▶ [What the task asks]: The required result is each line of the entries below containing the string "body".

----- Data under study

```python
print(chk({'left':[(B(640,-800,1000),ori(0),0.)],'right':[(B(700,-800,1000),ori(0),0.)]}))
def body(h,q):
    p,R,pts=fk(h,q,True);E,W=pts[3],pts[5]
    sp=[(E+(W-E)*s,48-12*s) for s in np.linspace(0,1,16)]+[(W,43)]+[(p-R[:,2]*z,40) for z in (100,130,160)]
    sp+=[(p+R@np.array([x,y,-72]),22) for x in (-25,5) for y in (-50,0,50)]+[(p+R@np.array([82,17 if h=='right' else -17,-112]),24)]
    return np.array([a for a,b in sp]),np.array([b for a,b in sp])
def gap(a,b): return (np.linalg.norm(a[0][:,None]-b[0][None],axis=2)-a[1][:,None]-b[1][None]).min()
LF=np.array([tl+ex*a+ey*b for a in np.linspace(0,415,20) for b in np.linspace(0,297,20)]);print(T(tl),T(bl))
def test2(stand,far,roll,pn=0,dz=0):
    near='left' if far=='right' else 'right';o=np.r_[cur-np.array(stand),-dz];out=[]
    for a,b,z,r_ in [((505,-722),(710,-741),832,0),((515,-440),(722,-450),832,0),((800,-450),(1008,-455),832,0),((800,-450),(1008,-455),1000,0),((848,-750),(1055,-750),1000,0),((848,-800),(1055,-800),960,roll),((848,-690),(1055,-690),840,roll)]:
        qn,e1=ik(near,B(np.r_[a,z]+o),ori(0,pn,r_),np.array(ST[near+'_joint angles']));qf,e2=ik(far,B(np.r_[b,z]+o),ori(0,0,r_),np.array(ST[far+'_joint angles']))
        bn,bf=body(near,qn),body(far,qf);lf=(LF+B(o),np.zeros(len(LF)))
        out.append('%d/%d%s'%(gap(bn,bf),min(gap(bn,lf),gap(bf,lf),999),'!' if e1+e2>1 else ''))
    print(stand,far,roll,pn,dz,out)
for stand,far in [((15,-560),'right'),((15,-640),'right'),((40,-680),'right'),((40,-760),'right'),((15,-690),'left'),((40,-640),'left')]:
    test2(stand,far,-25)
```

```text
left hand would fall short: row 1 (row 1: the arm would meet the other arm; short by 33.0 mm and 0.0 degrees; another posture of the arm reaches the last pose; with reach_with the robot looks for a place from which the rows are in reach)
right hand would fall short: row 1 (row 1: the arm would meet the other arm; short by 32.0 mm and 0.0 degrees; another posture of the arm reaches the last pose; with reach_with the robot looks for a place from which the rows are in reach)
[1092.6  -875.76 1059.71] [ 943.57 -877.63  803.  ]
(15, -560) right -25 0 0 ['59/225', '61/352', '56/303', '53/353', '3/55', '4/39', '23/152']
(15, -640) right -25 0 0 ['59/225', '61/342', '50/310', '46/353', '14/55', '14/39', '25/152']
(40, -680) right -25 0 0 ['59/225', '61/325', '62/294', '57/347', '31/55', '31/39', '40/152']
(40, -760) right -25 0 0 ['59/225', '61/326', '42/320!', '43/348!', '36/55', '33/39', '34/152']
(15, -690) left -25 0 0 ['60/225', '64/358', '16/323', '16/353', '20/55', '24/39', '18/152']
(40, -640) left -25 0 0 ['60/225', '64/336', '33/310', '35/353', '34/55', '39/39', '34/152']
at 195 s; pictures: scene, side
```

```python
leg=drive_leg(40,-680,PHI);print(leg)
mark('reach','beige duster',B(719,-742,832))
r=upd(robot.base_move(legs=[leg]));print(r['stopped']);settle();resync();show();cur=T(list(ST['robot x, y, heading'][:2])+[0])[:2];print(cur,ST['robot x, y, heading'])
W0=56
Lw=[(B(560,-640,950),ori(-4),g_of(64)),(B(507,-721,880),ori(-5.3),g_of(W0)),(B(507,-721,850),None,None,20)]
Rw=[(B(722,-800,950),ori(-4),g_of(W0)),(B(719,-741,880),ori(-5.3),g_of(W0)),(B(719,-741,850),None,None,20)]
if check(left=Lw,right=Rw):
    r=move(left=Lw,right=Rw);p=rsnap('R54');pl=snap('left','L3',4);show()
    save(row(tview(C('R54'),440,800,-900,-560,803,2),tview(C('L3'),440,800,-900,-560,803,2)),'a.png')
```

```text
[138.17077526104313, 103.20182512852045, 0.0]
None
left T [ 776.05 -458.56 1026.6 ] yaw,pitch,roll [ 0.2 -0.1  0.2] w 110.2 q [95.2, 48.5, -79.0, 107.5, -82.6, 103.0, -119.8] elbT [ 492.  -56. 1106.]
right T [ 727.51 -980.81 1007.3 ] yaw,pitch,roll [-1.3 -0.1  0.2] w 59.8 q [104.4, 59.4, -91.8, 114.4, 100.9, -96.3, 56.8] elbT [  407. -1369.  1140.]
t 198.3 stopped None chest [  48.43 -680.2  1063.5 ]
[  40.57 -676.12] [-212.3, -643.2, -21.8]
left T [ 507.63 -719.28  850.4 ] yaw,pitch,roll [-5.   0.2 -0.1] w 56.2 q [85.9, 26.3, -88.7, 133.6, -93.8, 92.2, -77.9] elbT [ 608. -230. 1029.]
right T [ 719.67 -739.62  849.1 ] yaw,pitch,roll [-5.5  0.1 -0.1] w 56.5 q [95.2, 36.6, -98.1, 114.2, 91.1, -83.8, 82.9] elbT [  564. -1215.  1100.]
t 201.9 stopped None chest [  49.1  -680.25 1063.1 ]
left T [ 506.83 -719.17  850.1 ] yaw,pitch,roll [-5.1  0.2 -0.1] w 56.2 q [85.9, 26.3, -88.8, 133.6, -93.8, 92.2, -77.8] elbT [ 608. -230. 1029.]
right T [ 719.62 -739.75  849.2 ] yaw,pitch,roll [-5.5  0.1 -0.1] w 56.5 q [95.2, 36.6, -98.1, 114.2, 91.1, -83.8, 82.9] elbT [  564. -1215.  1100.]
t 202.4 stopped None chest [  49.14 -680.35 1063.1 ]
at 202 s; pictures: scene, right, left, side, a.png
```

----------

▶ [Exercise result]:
def body(h,q):
        bn,bf=body(near,qn),body(far,qf);lf=(LF+B(o),np.zeros(len(LF)))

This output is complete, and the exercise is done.